Эмилий не оправдывался – это было бесполезно. Зная, что для него все кончено, он смело сказал в ответ:
– Час гибели мне не страшен. Я к этому готов давно. Мне жизнь опротивела в несносном рабстве. Злодейка, все, что было мило и дорого мне, ты отняла у меня. Твое тиранство вынудило Ютурну бежать, я уверен, навстречу гибели, лишь бы не изнывать в твоих когтях. А где отец мой? Он погиб медленной смертью мучительной казни, положенный под камни в Ферентинский источник. Где моя мать? Умерла с горя в изгнании у самнитов. А братья легли под секиру. После бегства сестры я хотел покончить с моей ужасной жизнью, но остался влачить это несносное существование, потому что еще было подле меня добродетельное существо, которое я любил, кому надеялся стать когда-нибудь полезным, – Арета.

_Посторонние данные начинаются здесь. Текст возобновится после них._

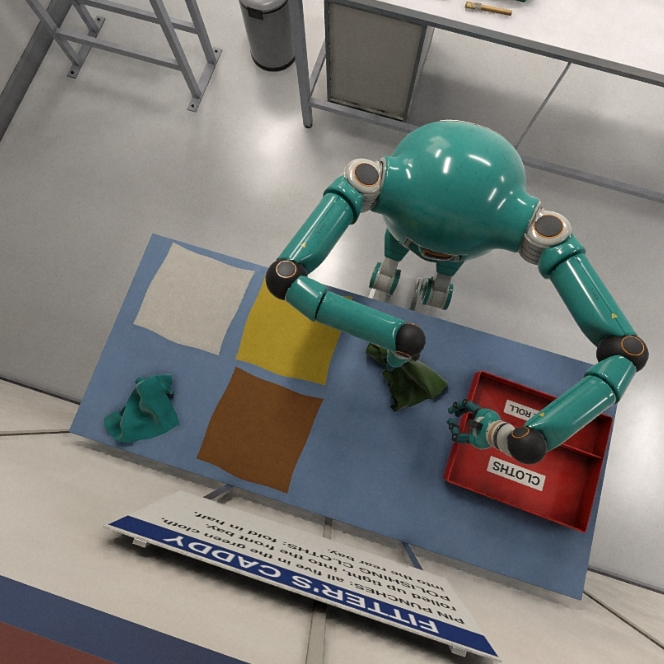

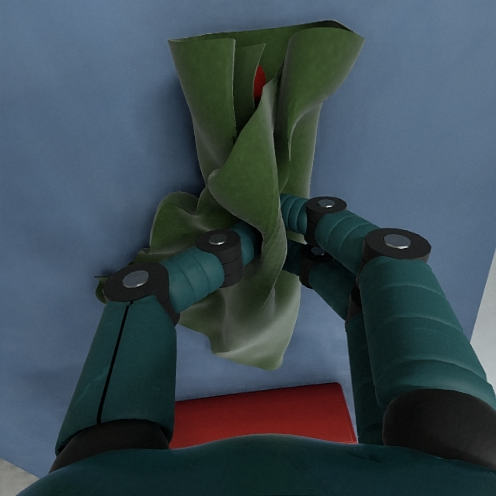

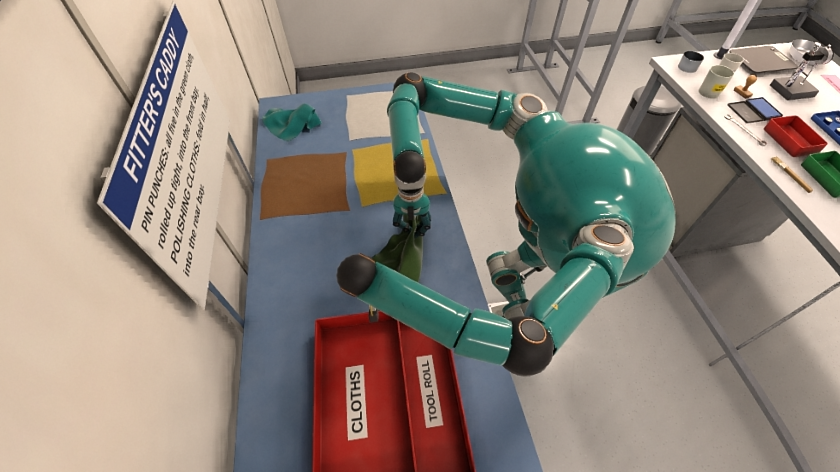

– Молчать! – вскричала Туллия. – Ты осмелился любить ее больше, чем дозволено другу детства. Ты в этом уличен! В первый раз я видела ваши нежные взгляды в то время, когда был получен ответ дельфийского оракула. Я не могла казнить тебя тогда вопреки его запрету, но потом ты был явно уличен в беседке на тайном свидании с моей падчерицей. Я не могла казнить тебя и за это, потому что Тарквиний дал ей честное слово отца оставить тебе жизнь под условием ее покорности при выходе замуж. – Туллия дико захохотала. – Теперь власти оракула над тобой больше нет, а Тарквиний пьян, как Силен на Мидасовом пиру. Он не проснется ни от каких твоих воплей, он не успеет спасти тебя, потому что сию минуту ты испустишь дух.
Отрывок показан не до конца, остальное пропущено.